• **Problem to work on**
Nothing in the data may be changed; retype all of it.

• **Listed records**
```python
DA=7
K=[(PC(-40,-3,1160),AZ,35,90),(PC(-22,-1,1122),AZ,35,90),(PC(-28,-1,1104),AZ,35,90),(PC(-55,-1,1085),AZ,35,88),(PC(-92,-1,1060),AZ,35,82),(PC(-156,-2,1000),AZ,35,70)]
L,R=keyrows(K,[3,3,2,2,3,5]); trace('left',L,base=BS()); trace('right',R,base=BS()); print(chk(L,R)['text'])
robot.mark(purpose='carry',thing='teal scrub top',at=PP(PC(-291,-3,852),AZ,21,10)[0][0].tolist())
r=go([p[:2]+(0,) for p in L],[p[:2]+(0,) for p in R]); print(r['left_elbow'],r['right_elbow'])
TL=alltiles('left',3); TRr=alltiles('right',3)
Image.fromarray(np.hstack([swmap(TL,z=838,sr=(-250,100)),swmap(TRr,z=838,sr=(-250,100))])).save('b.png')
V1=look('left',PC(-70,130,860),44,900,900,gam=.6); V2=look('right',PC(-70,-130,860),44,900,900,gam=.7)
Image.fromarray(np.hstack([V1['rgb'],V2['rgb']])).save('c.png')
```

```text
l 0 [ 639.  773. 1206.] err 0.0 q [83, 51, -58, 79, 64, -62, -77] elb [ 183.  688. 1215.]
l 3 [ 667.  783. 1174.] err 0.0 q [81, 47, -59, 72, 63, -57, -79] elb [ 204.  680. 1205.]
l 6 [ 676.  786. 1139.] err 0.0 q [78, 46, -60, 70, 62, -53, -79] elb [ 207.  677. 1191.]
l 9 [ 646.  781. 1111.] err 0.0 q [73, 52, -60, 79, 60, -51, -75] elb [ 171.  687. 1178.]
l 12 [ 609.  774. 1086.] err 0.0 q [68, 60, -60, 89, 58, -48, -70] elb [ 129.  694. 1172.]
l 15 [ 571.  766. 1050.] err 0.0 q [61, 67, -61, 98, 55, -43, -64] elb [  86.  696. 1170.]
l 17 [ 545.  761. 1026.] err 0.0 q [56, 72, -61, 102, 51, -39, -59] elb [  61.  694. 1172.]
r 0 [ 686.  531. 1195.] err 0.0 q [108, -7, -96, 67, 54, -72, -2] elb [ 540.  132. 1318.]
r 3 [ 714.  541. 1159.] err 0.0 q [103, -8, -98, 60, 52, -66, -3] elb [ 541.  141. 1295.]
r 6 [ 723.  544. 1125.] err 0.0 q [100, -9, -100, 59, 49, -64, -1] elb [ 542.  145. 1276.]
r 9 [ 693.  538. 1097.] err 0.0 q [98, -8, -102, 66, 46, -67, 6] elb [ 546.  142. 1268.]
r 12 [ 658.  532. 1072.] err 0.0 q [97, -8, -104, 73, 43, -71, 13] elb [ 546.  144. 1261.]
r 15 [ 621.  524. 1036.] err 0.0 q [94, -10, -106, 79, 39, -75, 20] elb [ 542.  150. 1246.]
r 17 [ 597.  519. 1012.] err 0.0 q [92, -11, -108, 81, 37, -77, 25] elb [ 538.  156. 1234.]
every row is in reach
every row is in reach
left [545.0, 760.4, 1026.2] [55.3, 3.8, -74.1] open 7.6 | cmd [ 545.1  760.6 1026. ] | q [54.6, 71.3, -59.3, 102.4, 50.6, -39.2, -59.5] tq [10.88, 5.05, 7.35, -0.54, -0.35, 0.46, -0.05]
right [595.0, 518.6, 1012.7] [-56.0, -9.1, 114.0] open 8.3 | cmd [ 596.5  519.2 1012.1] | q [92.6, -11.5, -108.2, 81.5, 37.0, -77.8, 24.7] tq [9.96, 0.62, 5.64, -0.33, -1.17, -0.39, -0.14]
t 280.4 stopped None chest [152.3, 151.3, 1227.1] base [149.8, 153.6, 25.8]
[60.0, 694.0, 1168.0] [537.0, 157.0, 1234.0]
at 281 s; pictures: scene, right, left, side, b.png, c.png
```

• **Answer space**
```python
DA=7
K=[(PC(-40,-3,1160),AZ,35,90),(PC(-22,-1,1122),AZ,35,90),(PC(-28,-1,1104),AZ,35,90),(PC(-55,-1,1085),AZ,35,88),(PC(-92,-1,1060),AZ,35,82),(PC(-156,-2,1000),AZ,35,70)]
L,R=keyrows(K,[3,3,2,2,3,5]); trace('left',L,base=BS()); trace('right',R,base=BS()); print(chk(L,R)['text'])
robot.mark(purpose='carry',thing='teal scrub top',at=PP(PC(-291,-3,852),AZ,21,10)[0][0].tolist())
r=go([p[:2]+(0,) for p in L],[p[:2]+(0,) for p in R]); print(r['left_elbow'],r['right_elbow'])
TL=alltiles('left',3); TRr=alltiles('right',3)
Image.fromarray(np.hstack([swmap(TL,z=838,sr=(-250,100)),swmap(TRr,z=838,sr=(-250,100))])).save('b.png')
V1=look('left',PC(-70,130,860),44,900,900,gam=.6); V2=look('right',PC(-70,-130,860),44,900,900,gam=.7)
Image.fromarray(np.hstack([V1['rgb'],V2['rgb']])).save('c.png')
```

```text
l 0 [ 639.  773. 1206.] err 0.0 q [83, 51, -58, 79, 64, -62, -77] elb [ 183.  688. 1215.]
l 3 [ 667.  783. 1174.] err 0.0 q [81, 47, -59, 72, 63, -57, -79] elb [ 204.  680. 1205.]
l 6 [ 676.  786. 1139.] err 0.0 q [78, 46, -60, 70, 62, -53, -79] elb [ 207.  677. 1191.]
l 9 [ 646.  781. 1111.] err 0.0 q [73, 52, -60, 79, 60, -51, -75] elb [ 171.  687. 1178.]
l 12 [ 609.  774. 1086.] err 0.0 q [68, 60, -60, 89, 58, -48, -70] elb [ 129.  694. 1172.]
l 15 [ 571.  766. 1050.] err 0.0 q [61, 67, -61, 98, 55, -43, -64] elb [  86.  696. 1170.]
l 17 [ 545.  761. 1026.] err 0.0 q [56, 72, -61, 102, 51, -39, -59] elb [  61.  694. 1172.]
r 0 [ 686.  531. 1195.] err 0.0 q [108, -7, -96, 67, 54, -72, -2] elb [ 540.  132. 1318.]
r 3 [ 714.  541. 1159.] err 0.0 q [103, -8, -98, 60, 52, -66, -3] elb [ 541.  141. 1295.]
r 6 [ 723.  544. 1125.] err 0.0 q [100, -9, -100, 59, 49, -64, -1] elb [ 542.  145. 1276.]
r 9 [ 693.  538. 1097.] err 0.0 q [98, -8, -102, 66, 46, -67, 6] elb [ 546.  142. 1268.]
r 12 [ 658.  532. 1072.] err 0.0 q [97, -8, -104, 73, 43, -71, 13] elb [ 546.  144. 1261.]
r 15 [ 621.  524. 1036.] err 0.0 q [94, -10, -106, 79, 39, -75, 20] elb [ 542.  150. 1246.]
r 17 [ 597.  519. 1012.] err 0.0 q [92, -11, -108, 81, 37, -77, 25] elb [ 538.  156. 1234.]
every row is in reach
every row is in reach
left [545.0, 760.4, 1026.2] [55.3, 3.8, -74.1] open 7.6 | cmd [ 545.1  760.6 1026. ] | q [54.6, 71.3, -59.3, 102.4, 50.6, -39.2, -59.5] tq [10.88, 5.05, 7.35, -0.54, -0.35, 0.46, -0.05]
right [595.0, 518.6, 1012.7] [-56.0, -9.1, 114.0] open 8.3 | cmd [ 596.5  519.2 1012.1] | q [92.6, -11.5, -108.2, 81.5, 37.0, -77.8, 24.7] tq [9.96, 0.62, 5.64, -0.33, -1.17, -0.39, -0.14]
t 280.4 stopped None chest [152.3, 151.3, 1227.1] base [149.8, 153.6, 25.8]
[60.0, 694.0, 1168.0] [537.0, 157.0, 1234.0]
at 281 s; pictures: scene, right, left, side, b.png, c.png
```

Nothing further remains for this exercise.